India's Digital Personal Data Protection Act, enacted on 11 August 2023, governs how any organisation — including a university research project — may collect and process personal data. Its key obligations for researchers:
Purpose limitation. Data collected for one stated purpose cannot be quietly reused for another. A survey about password reuse habits collected under one consent cannot be reanalysed for a different study without a new consent.
Data minimisation. Only the data needed for the stated purpose should be collected. Collecting full email addresses when anonymised usernames would serve the same research purpose is a violation.
Documented basis for consent. The basis for processing must be documented and verifiable. A project that collects employee email addresses or device identifiers as part of a security study falls under this Act — whether or not it passes through a formal ethics committee.
The Indian Computer Emergency Response Team (CERT-In) was established under Section 70B of the Information Technology Act, 2000. In April 2022, CERT-In issued a binding direction requiring all service providers, intermediaries, data centres, and body corporates to report cybersecurity incidents within six hours of noticing them.
The categories subject to this rule include data breaches, ransomware attacks, malicious code incidents, and targeted scanning of critical networks.
This creates a specific scenario a student researcher must understand: a security research project that discovers a live compromise on the system under study — or receives information about an ongoing attack — may have a legal reporting obligation that sits entirely separately from any academic ethics obligation. The question "should I report this to my supervisor?" is not the only question. "Does my institution have a CERT-In reporting obligation?" may also need an answer within six hours.

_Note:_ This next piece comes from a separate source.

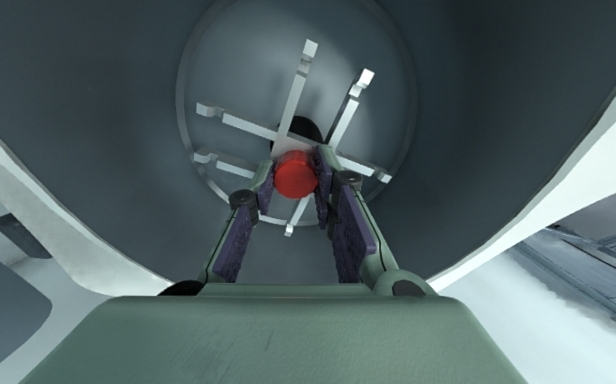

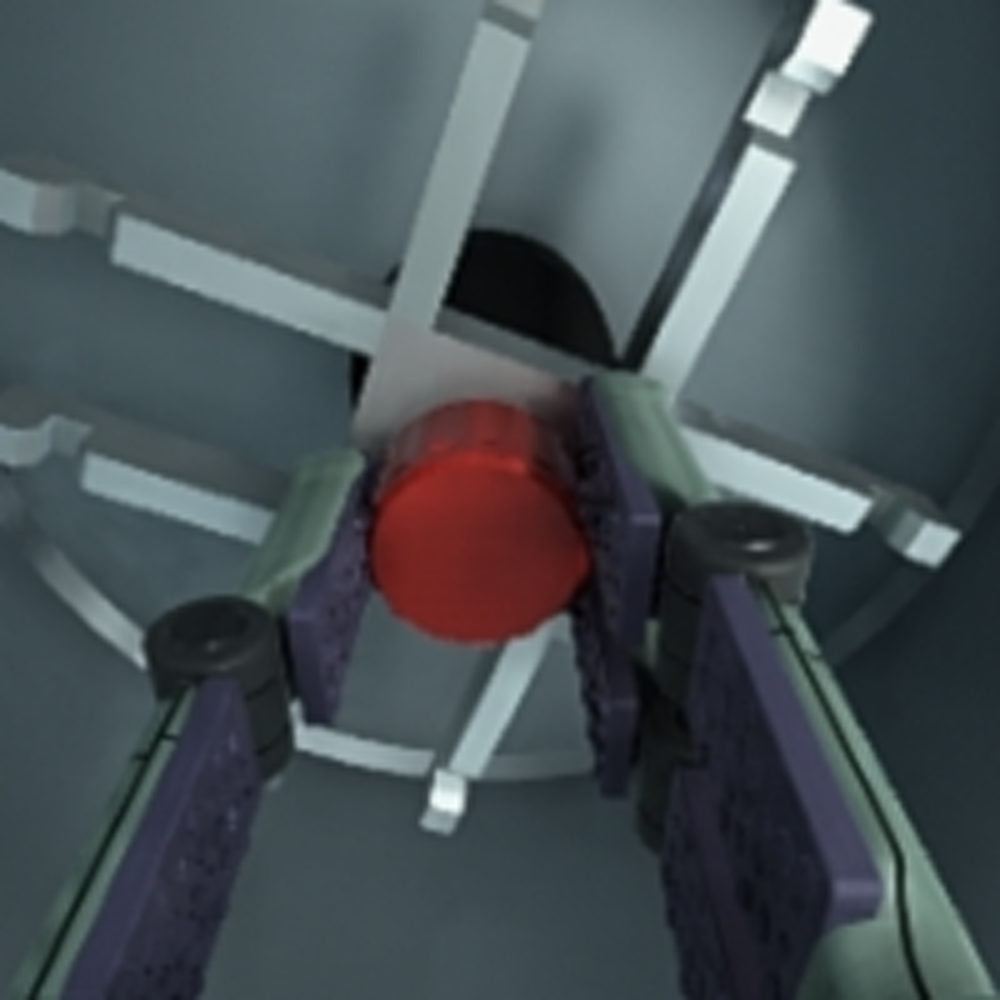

A master's student is conducting a network traffic study on systems belonging to a small company that gave written permission for the research. While analysing captures, she identifies what appears to be active command-and-control traffic suggesting the company has an ongoing compromise — unrelated to her study. List three separate frameworks that now simultaneously create an obligation for her to act, name the specific obligation each one creates, and explain what she should do within the next six hours.